U2HD: Andy Burns On The New U2 360 DVD/Blu-Ray

I tend to believe that the way you respond to a concert DVD should directly correlate to how you felt about the actual concert, should you have attended said experience. For instance, when it comes to U2 I absolutely love the Zoo TV concert that first hit video back in the mid 90’s. Makes sense since that was the first U2 tour that I experienced and which left an indelible mark on my 15 year old self. The Popmart Live In Mexico set is a lot of sizzle, and while the ambition is there, the steak isn’t nearly as satiating as the previous tour. The various sets that captured the band’s tour in support of 2000’s All That You Can’t Leave Behind show the band aiming to recapture their standing as the biggest band on the planet, but the lack of a cohesive set list has always marred that tour and the videos that came out of them for me.

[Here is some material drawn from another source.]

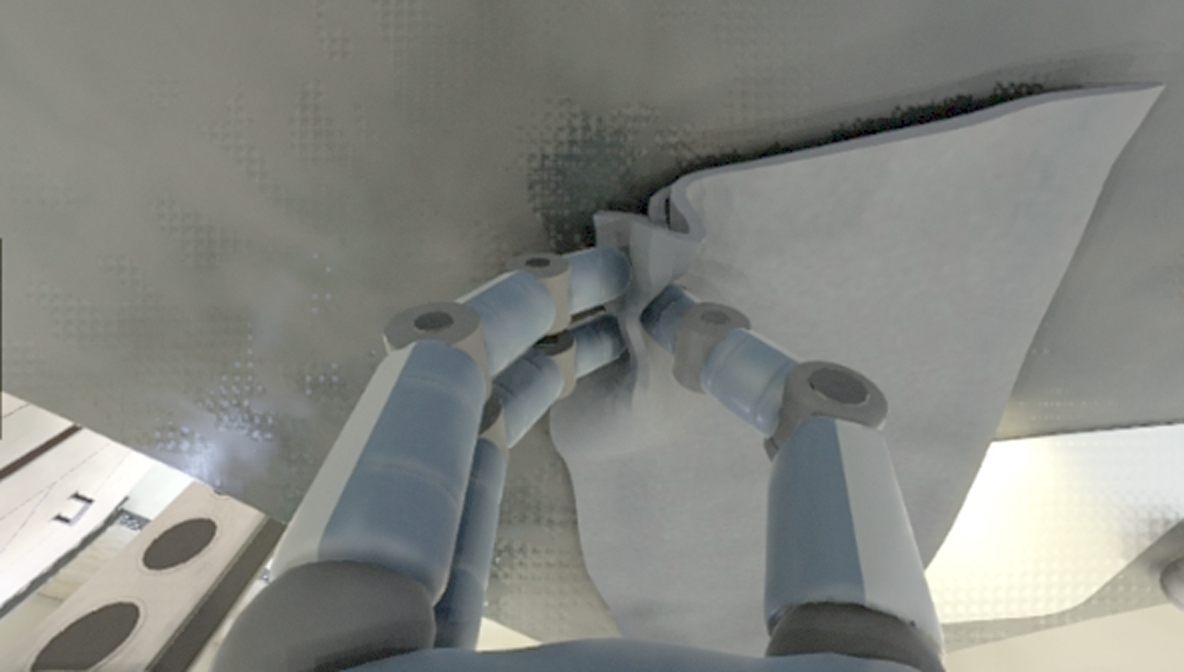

It was on 2004’s Vertigo tour that U2 firmly and unequivocally were back on top, and both the Live In Chicago DVD and the stunning U23D film capture the absolute majesty of the band’s live performance. I saw four shows on that particular tour, and while they all featured similar set lists and show pieces, the passion behind the performances and the immaculately tailored set list made it U2’s finest since Zoo TV. Which brings us to the recently released U2 360 at The Rose Bowl, filmed last October in front of nearly 100,000 fans as the band toured in support of 2009’s No Line On The Horizon. With their open concept stage, U2 made a real point for this tour to make the people sitting in the worst seats in the building feel as involved in the concert as those right up against the stage. Having experienced U2 360 from both vantage points, I’d say they succeeded. But how does that live experience translate to home viewing?

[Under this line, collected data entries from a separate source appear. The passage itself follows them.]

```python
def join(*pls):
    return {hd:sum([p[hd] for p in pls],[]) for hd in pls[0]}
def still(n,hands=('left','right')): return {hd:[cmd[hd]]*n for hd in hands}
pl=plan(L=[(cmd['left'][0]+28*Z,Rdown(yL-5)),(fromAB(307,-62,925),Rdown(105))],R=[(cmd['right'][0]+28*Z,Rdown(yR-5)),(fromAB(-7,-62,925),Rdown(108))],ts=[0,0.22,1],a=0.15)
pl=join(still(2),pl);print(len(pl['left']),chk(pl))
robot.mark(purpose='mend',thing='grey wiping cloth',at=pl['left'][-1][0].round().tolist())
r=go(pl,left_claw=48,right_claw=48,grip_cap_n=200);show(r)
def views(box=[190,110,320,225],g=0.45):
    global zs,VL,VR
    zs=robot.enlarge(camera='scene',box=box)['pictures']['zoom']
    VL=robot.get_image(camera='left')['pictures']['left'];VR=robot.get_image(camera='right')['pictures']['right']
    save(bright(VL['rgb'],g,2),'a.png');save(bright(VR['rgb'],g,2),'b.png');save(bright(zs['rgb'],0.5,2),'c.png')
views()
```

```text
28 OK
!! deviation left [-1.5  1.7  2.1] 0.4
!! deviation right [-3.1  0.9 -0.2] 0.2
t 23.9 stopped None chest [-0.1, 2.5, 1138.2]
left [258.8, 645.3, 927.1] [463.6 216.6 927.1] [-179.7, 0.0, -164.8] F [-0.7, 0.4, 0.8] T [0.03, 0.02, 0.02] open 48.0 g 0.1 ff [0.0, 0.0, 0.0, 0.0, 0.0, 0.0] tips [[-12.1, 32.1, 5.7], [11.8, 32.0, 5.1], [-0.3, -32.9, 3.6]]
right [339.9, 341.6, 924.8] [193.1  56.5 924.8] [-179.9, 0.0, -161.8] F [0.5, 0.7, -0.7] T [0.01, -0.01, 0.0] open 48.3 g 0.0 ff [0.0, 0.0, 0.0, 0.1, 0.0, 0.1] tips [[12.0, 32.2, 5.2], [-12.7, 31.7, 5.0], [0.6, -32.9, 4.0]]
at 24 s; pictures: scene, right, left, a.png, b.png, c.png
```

Directed by Tom Kruger, the same man who directed U23D, and first streamed live on YouTube, this new DVD/Blu-Ray set looks and sounds great. It’s certainly the band’s most cinematic offering for the home market (U23D won’t be released for purchase until there’s a viable 3D home experience, so I’ve read”). There’s lots of great camera angles and movement and you truly feel the magnitude of the entire concert. You’re also placed right up onstage with the band with lots of close-ups, which gives you clear shots of the band smiling at one another throughout the performance. Love them or hate them, I think that moving into their fourth decade, it’s clear that U2 remains a band of friends and not co-workers like so many others have become. The sound is top notch, but it did leave me hoping that U2 would finally release a live album proper, since it’s been more than 20 years since Rattle and Hum.

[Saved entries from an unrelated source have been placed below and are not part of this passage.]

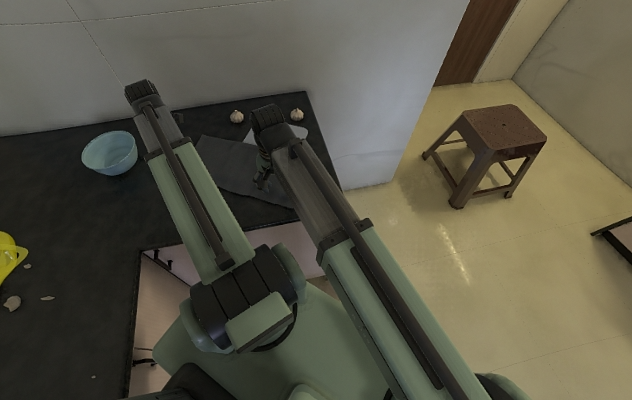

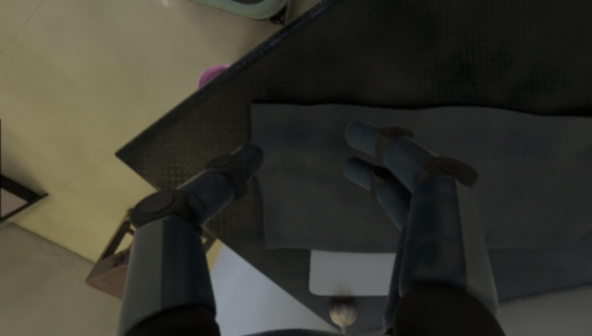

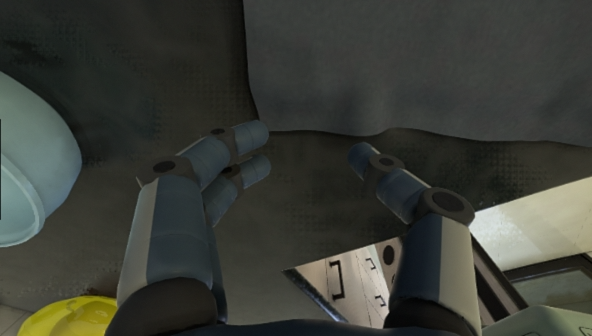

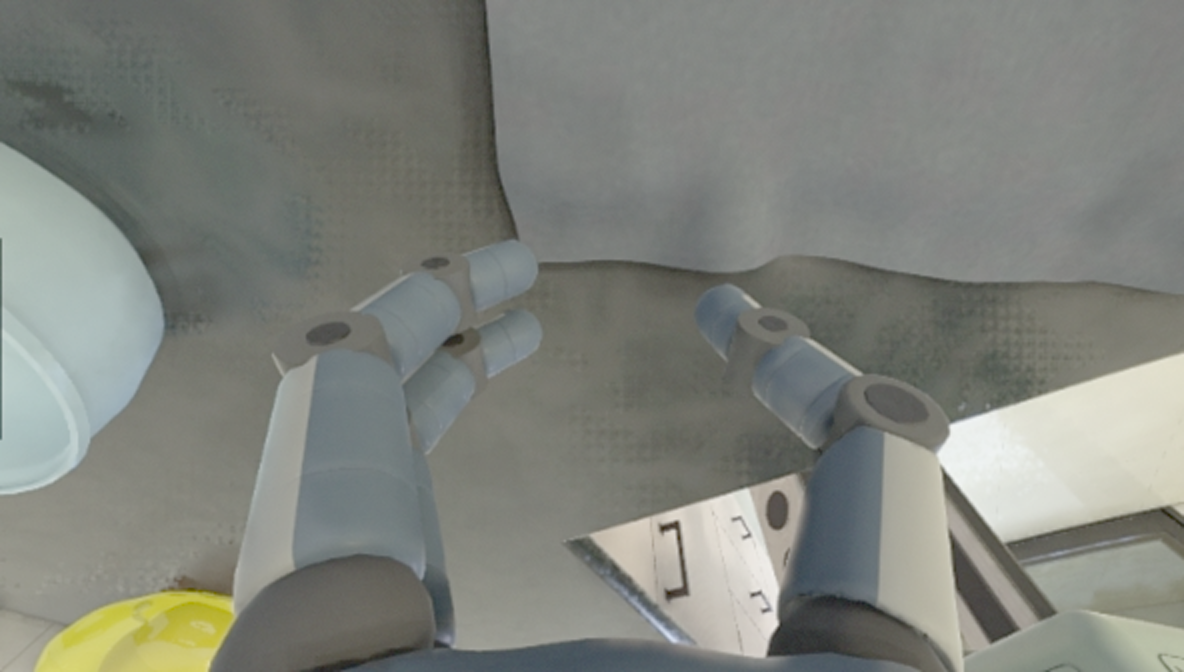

Which brings us to the songs themselves, the meat of this particular live set. Since the tour coincided with the release of No Line Of The Horizon, it makes sense that the set would be full of tracks from that album. And while No Line…wasn’t the commercial success many expected it to be, there’s no question watching the crowd reaction that the song’s have legs. Highlight’s include “Magnificent”, a remixed version of “I Know I’ll Go Crazy If I Don’t Go Crazy Tonight”, the anthemic “Unknown Caller”, complete with lyrics supplied for audience singalong, and the show closing “Moment Of Surrender” (one of the band’s greatest moments from any album). As for the back catalgoue, usual set pieces like “Where The Streets Have No Name”, “Sunday Bloody Sunday”, “Beautiful Day” and “Until The End Of The World” are mixed in with rarities like “The Unforgettable Fire”, “Ultraviolet (Light My Way)” and “In A Little While”. While the songs are all strong, the DVD/Blu-Ray falls short in the same way that the live experience did in some ways.

The best U2 tours that I’ve seen (Zoo TV, Vertigo) are in many ways like multi-act plays that tell a story. In the case of the Vertigo tour, the third act allowed the band’s politics to be front and centre in a way that made sense (“Love and Peace Or Else” –> “Sunday Bloody Sunday” –>”Bullet The Blue Sky” is as perfect a three song set as the band could have). But during the U2 360 tour, I really couldn’t find the rhythmn or story. Rather, it was just a collection of the band’s songs. There’s nothing wrong with that, but it really does pale compared to what they’ve achieved in the past. Bigger doesn’t necessarily mean better. Further to that, the band’s big political statements during “Walk On” and “One” seem forced in. There’s no lead up or flow; instead, they’re almost forced in so that there could be some sort of broader statement placed into the tour. It’s the sort of the thing that gives Bono haters (and fans who think of U2 as simply a pop band) reason to complain. While I’m all for the band waving the white flag for their causes, I wish they would have crafted a set list that would have led to these moments rather than just sort of forcing them in there.

In the end, I walked away from watching the U2 360 Blu-Ray the same way that I did from the tour. It’s highly enjoyable, with plenty of great performances and stunning visuals, but lacks that special something that made U2’s best tours so memorable.